Configuring your DNS through to your Azure Kubernetes Cluster

Note: I’m going to have to list the steps I think I took to buy a domain name on the Azure Portal, as I didn’t note all the steps down at the time – so please double check things when creating your own.

You can create you domain wherever you like, I happened to have decided to create mine via Azure.

  • Go to the Azure portal
  • Search for DNS Zones and click the Create button
  • Supply your subscription and resource group
  • Select your domain name
  • Click the Review + Create then create to DNS Zone

To set up the DNS zone (I cannot recall if this was part of the above or a separate step), run

az network dns zone create \
--resource-group {RESOURCE_GROUP} \
--name {DOMAN_NAME}

I’m going to assume you have Kubernetes installed.

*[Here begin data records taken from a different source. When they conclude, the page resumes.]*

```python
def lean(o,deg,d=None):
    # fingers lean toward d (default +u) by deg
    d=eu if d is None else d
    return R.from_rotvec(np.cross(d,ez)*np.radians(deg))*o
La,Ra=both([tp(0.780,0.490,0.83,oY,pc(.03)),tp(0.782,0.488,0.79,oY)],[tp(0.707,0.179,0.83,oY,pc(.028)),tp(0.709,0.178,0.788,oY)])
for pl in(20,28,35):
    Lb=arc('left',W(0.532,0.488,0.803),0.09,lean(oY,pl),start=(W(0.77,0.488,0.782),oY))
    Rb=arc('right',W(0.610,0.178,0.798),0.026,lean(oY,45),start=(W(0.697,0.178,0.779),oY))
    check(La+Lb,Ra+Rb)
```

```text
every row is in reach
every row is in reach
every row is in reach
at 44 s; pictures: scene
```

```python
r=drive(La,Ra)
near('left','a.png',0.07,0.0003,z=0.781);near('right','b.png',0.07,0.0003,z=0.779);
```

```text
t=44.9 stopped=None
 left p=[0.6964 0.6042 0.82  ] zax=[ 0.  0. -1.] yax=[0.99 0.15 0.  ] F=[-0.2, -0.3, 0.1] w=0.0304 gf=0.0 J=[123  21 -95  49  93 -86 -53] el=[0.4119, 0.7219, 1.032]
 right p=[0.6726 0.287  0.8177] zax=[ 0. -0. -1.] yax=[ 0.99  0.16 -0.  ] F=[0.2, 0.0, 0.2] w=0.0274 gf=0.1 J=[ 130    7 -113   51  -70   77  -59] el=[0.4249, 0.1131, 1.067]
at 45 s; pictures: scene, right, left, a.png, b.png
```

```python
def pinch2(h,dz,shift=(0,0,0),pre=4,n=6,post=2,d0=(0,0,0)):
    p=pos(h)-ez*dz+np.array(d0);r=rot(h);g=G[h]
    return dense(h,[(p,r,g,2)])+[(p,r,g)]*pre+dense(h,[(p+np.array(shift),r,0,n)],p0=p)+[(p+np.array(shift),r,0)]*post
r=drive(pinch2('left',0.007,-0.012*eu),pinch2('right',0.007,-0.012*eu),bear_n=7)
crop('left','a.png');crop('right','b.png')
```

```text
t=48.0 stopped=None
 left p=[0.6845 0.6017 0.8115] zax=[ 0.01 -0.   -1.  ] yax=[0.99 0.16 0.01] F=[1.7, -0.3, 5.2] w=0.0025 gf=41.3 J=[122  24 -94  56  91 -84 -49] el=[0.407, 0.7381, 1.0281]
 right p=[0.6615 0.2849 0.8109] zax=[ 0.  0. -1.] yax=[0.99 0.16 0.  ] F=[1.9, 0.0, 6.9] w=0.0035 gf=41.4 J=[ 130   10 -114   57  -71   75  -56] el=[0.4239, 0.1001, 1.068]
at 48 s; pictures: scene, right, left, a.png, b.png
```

We need a way to get from the outside world into our Kubernetes cluster so we’ll create and ingress controller using

helm install ingress-nginx ingress-nginx/ingress-nginx \
--create-namespace --namespace ingress-nginx \
--set controller.service.annotations."service\.beta\.kubernetes\.io/azure-load-balancer-health-probe-request-path"=/healthz \
--set controller.service.externalTrafficPolicy=Local

Next we need to update our DNS record to use the EXTERNAL_IP of the ingress controller we’ve just created, so

  • Run the following to get the EXTERNAL_IP
    kubectl get svc ingress-nginx-controller -n ingress-n
    
  • You can go into the DNS record and change the A record (@ Type and any other subdomains you’ve added) to use the EXTERNAL_IP address or use
    az network dns record-set a add-record --resource-group {RESOURCE_GROUP} \ 
    --zone-name {DOMAIN_NAME} --record-set-name --ipv4-address {EXTERNAL_IP}
    

At this point you’ll obviously need to set up your service with it’s own ingress using your domain in the “host” value of the ingress.